The primary way Celeste achieves data availablity is through simple data replication. It stores data in more than one location, in the expectation that at least one copy of the data will be available despite one or more replicas being inaccessible at the moment.
Devising techniques for maintaining data availablility in Celeste is a rich area for experimentation and research, covering everything from the relatively simple question of how many object copies the system should maintain to policies and adaptive behaviours for governing object caching, placement, and replication under stress. Our current implementation (described below) falls at the simple end of the spectrum. We hope to extend the implementation (and update this description accordingly) with a more sophisticated set of controls.
Background
A Celeste file consists of three kinds of objects: a A single Anchor Object (AObject) per file, a single Version Object (VObject) per file version, and zero or more Block Objects (BObject) each containing file data. These objects appear as boxes in the diagram on the right. In addition to these file related objects, Celeste creates a set of objects that maintain the file's mutable state. These objects are controlled by the quorum protocol governing file updates and keep track of the mapping between the file itself, as represented by its AObject, and its current version, as represented in a VObject. These quorum-related objects are shown figuratively as the dashed arrow in the diagram.
Each of these objects maintains parameters for its own replication, and may maintain replication parameters for the objects that it controls. For example, each AObject also records the replication parameters for each of its corresponding VObjects and BObjects. Similarly each VObject records the replication parameters for each of its BObjects. New objects created as a result of a file update inherit their replication parameters from their corresponding controlling object.

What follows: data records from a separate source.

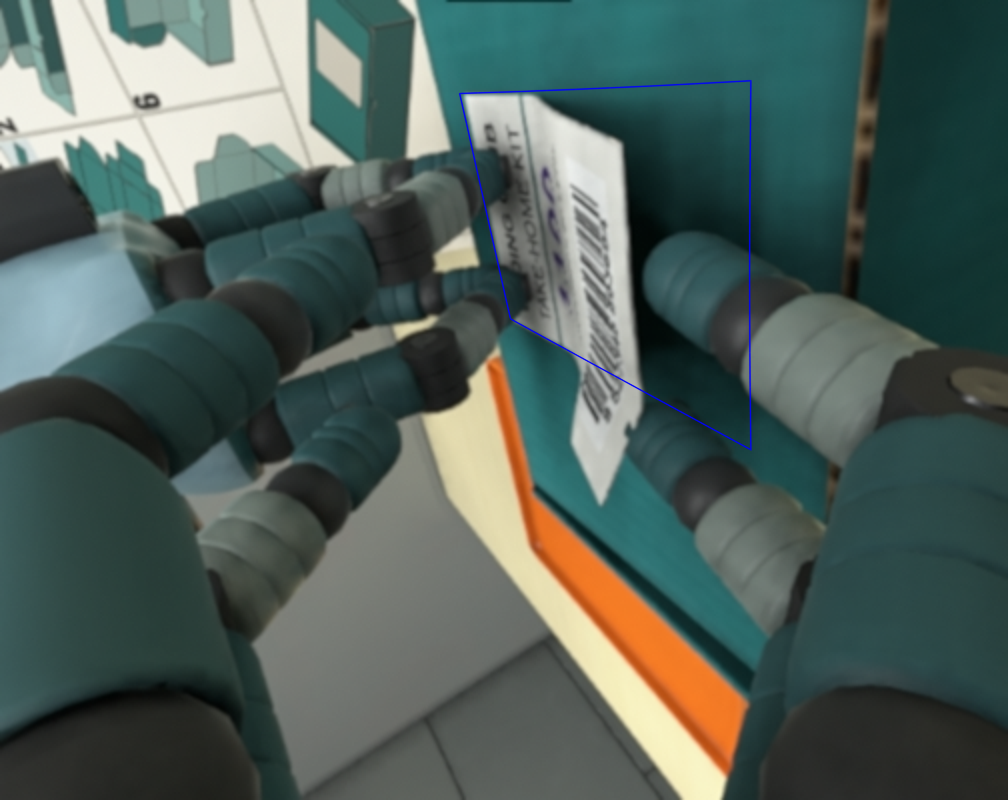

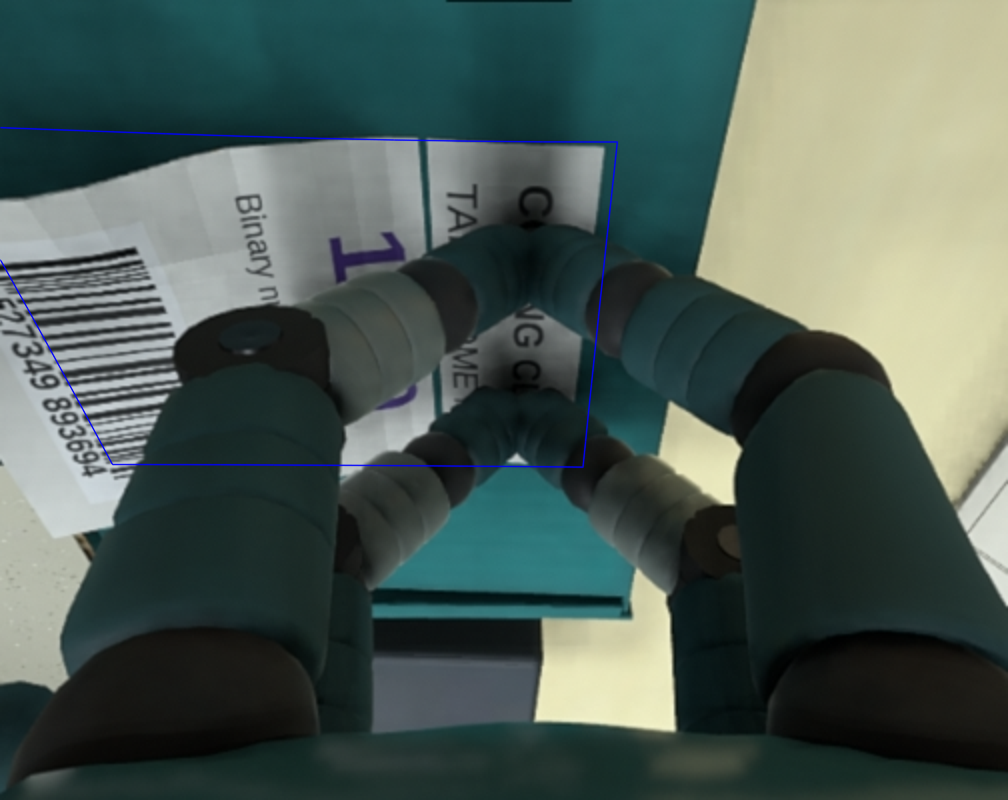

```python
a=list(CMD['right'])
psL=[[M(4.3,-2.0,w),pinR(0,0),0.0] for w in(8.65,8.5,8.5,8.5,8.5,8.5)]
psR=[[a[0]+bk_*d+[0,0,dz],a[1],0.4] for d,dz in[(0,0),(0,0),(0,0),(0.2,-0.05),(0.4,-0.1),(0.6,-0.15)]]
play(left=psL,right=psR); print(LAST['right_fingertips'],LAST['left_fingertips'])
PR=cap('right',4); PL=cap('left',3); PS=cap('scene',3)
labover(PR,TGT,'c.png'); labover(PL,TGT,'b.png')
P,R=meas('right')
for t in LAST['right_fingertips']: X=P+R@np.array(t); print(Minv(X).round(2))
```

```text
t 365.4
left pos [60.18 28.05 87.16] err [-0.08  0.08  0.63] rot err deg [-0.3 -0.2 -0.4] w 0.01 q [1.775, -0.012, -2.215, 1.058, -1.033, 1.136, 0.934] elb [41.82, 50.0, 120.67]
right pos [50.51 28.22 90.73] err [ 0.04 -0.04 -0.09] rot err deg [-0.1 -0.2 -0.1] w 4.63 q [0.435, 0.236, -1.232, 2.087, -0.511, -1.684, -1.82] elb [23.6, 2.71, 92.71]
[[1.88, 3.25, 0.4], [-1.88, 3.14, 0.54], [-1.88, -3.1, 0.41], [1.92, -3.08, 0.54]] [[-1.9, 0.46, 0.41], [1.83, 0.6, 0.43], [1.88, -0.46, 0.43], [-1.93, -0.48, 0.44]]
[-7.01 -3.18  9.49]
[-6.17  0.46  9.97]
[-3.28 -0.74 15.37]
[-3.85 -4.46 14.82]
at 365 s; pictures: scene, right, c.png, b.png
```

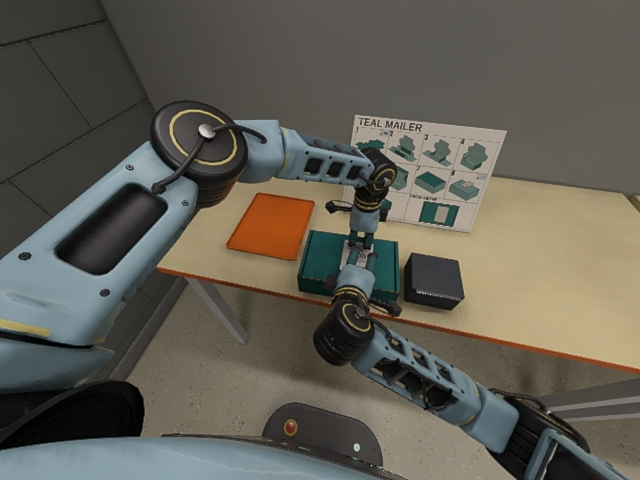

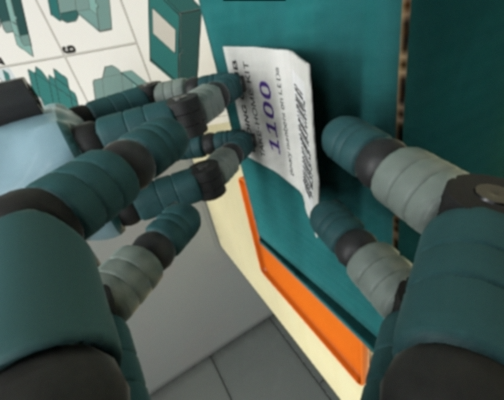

Specifying the replication parameters consists of supplying simple string attribute-value pairs. These strings are given as arguments to command line interfaces, and to the constructor of the ReplicationParams.java class in the Celeste Java interface and are described below.
File Creation
Replication parameters for each of the AObject, VObject, and BObjects are supplied as part of the CreateFileOperation and are used for the lifetime of the file.
Replication.Store=n
The number of data replicas created when the data is stored in the Celeste system. These replicas are created during the write process and the write is not complete until all replicas are safely in place.
This number has a direct impact on the amount of time it takes to store data in Celeste. A low value reduces the amount of time a write takes to complete at the risk that data will be unavailable when needed because insufficient copies are available. A high value increases the amount of time it takes for a write to complete, but ensures that more replicas are available to hedge against failure. Choosing this number is a function of the required availability of the data, the number of objects from the pool of all objects that are missing at any given moment. Each of these parameters is a function of other variables as well.
AObjectVersionMap.Params=f,b
The mechanism that maintains the value of an Anchor Object to Version Object mapping is implemented as a map from the AObject object-id, to the VObject object-id. The map is implemented as a fault-scalable, byzantine fault-tolerant variable. The variable requires the maintenance of a set of stored objects, each of which is stored on a different node in the system, some of which may be missing, out-of-date, or behaving maliciously (byzantine) when needed.
The current protocol requires storing 3f+2b+1 of these map objects to maintain the value of the mapping from the Anchor Object to its current Version Object. The value f is the anticipated number of unavailable objects in the set of objects maintaining the map. The value b is the anticipated number of byzantine objects in the set of objects maintaining the map.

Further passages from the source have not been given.